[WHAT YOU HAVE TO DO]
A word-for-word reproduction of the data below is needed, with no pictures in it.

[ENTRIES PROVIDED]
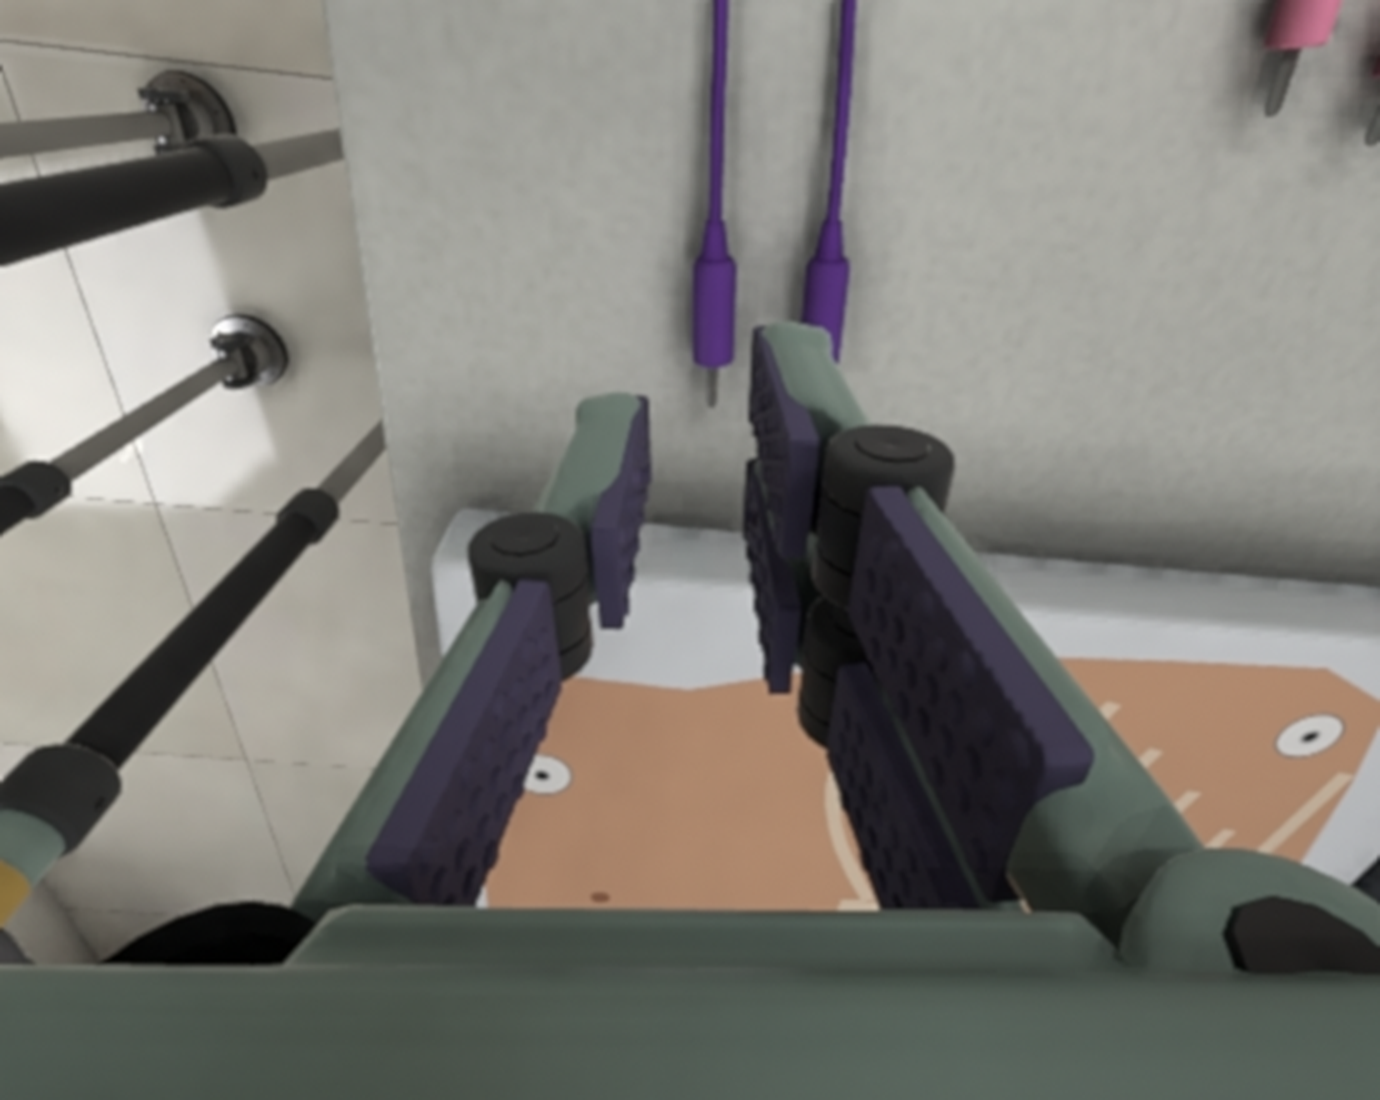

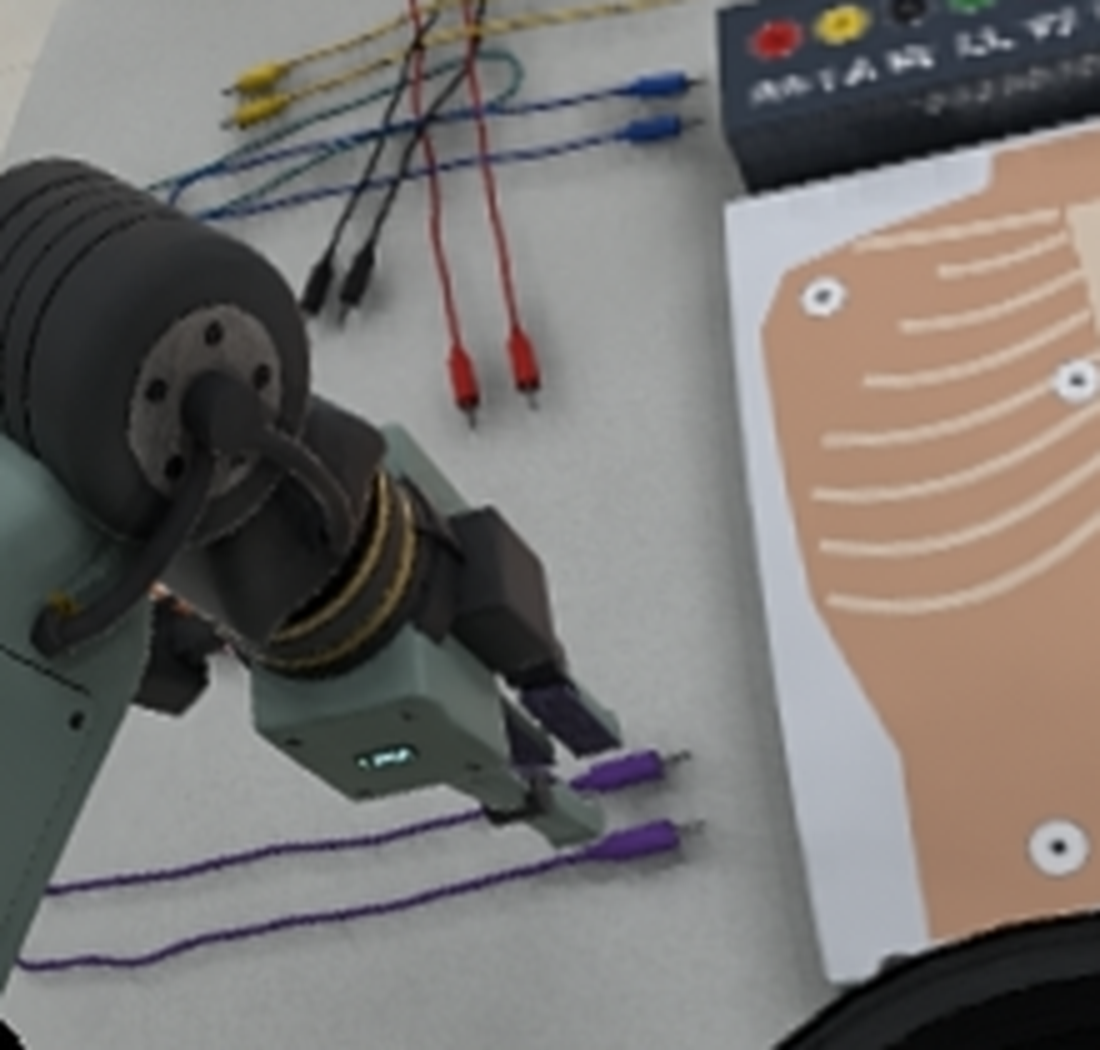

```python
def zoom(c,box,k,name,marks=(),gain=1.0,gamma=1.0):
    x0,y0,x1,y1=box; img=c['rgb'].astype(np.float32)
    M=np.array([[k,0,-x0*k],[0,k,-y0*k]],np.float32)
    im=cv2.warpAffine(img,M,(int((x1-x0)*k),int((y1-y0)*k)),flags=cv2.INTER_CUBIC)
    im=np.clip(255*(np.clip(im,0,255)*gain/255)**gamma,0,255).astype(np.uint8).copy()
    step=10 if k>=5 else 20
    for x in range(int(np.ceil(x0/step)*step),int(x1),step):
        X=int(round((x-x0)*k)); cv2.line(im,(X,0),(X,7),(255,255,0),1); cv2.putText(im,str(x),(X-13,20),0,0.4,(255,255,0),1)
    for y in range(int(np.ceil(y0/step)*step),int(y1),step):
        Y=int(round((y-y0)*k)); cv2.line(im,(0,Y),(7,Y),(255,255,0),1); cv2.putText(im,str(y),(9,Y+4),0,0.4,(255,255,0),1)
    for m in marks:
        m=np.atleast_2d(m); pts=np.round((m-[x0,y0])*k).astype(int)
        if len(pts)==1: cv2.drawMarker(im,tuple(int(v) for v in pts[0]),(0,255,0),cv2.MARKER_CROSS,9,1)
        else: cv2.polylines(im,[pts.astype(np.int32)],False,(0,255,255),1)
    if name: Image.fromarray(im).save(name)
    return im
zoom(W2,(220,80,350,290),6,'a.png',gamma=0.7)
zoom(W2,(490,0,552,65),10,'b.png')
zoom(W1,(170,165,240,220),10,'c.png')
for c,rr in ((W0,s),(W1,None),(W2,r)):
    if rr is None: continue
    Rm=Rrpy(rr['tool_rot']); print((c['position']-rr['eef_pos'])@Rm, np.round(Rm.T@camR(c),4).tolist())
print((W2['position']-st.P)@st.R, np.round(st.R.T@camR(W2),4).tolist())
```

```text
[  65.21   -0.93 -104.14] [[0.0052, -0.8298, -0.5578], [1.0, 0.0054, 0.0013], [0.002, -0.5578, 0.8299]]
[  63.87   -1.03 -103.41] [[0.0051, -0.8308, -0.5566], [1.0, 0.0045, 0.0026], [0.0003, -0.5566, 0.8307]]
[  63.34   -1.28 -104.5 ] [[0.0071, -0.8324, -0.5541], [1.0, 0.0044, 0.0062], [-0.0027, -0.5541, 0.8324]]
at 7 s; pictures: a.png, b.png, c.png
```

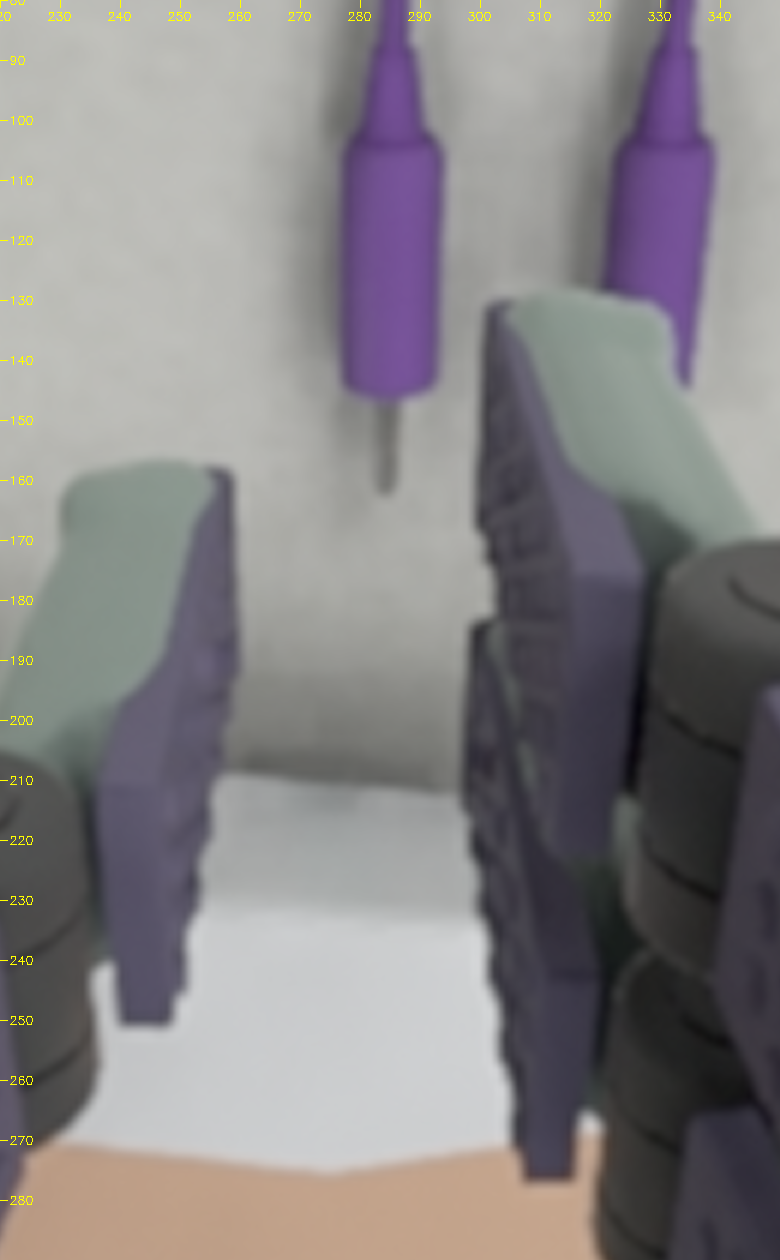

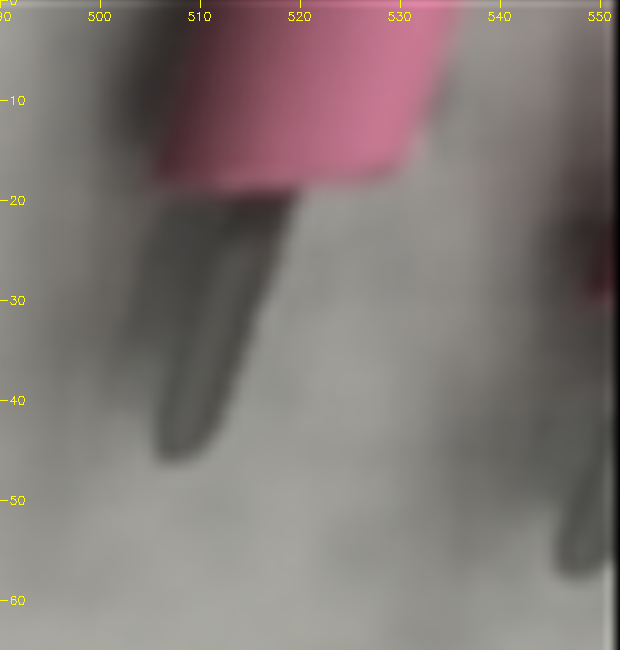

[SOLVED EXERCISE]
```python
def zoom(c,box,k,name,marks=(),gain=1.0,gamma=1.0):
    x0,y0,x1,y1=box; img=c['rgb'].astype(np.float32)
    M=np.array([[k,0,-x0*k],[0,k,-y0*k]],np.float32)
    im=cv2.warpAffine(img,M,(int((x1-x0)*k),int((y1-y0)*k)),flags=cv2.INTER_CUBIC)
    im=np.clip(255*(np.clip(im,0,255)*gain/255)**gamma,0,255).astype(np.uint8).copy()
    step=10 if k>=5 else 20
    for x in range(int(np.ceil(x0/step)*step),int(x1),step):
        X=int(round((x-x0)*k)); cv2.line(im,(X,0),(X,7),(255,255,0),1); cv2.putText(im,str(x),(X-13,20),0,0.4,(255,255,0),1)
    for y in range(int(np.ceil(y0/step)*step),int(y1),step):
        Y=int(round((y-y0)*k)); cv2.line(im,(0,Y),(7,Y),(255,255,0),1); cv2.putText(im,str(y),(9,Y+4),0,0.4,(255,255,0),1)
    for m in marks:
        m=np.atleast_2d(m); pts=np.round((m-[x0,y0])*k).astype(int)
        if len(pts)==1: cv2.drawMarker(im,tuple(int(v) for v in pts[0]),(0,255,0),cv2.MARKER_CROSS,9,1)
        else: cv2.polylines(im,[pts.astype(np.int32)],False,(0,255,255),1)
    if name: Image.fromarray(im).save(name)
    return im
zoom(W2,(220,80,350,290),6,'a.png',gamma=0.7)
zoom(W2,(490,0,552,65),10,'b.png')
zoom(W1,(170,165,240,220),10,'c.png')
for c,rr in ((W0,s),(W1,None),(W2,r)):
    if rr is None: continue
    Rm=Rrpy(rr['tool_rot']); print((c['position']-rr['eef_pos'])@Rm, np.round(Rm.T@camR(c),4).tolist())
print((W2['position']-st.P)@st.R, np.round(st.R.T@camR(W2),4).tolist())
```

```text
[  65.21   -0.93 -104.14] [[0.0052, -0.8298, -0.5578], [1.0, 0.0054, 0.0013], [0.002, -0.5578, 0.8299]]
[  63.87   -1.03 -103.41] [[0.0051, -0.8308, -0.5566], [1.0, 0.0045, 0.0026], [0.0003, -0.5566, 0.8307]]
[  63.34   -1.28 -104.5 ] [[0.0071, -0.8324, -0.5541], [1.0, 0.0044, 0.0062], [-0.0027, -0.5541, 0.8324]]
at 7 s; pictures: a.png, b.png, c.png
```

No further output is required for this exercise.